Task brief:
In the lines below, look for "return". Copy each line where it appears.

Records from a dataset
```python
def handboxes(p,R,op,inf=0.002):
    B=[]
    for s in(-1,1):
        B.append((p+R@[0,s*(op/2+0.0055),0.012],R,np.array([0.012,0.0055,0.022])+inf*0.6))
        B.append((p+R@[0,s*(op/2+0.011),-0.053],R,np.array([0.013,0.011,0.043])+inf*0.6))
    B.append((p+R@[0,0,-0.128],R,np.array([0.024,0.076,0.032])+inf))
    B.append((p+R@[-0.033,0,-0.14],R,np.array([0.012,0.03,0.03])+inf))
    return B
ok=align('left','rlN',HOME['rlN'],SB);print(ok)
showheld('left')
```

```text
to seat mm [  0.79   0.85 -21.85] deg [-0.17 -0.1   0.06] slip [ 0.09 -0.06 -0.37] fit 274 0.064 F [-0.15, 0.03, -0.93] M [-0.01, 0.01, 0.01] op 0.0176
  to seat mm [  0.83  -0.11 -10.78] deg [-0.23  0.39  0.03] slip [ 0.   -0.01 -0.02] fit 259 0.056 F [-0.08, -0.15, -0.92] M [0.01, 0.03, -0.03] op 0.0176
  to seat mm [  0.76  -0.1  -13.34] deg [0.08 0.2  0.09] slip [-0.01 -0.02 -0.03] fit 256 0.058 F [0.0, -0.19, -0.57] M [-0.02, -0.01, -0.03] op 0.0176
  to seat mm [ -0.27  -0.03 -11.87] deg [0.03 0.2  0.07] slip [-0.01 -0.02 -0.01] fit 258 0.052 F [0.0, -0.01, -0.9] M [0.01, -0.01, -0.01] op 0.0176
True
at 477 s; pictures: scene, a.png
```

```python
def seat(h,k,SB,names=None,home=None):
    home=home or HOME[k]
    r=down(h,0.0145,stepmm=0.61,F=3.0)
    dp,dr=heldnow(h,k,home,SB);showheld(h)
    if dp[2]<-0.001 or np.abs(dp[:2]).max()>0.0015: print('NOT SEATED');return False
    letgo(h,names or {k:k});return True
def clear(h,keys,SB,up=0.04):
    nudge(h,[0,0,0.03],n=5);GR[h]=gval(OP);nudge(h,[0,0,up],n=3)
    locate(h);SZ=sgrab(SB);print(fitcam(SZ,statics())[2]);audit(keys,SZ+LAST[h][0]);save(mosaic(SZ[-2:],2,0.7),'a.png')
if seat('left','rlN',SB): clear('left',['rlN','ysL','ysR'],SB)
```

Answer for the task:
    return B
    if dp[2]<-0.001 or np.abs(dp[:2]).max()>0.0015: print('NOT SEATED');return False
    letgo(h,names or {k:k});return True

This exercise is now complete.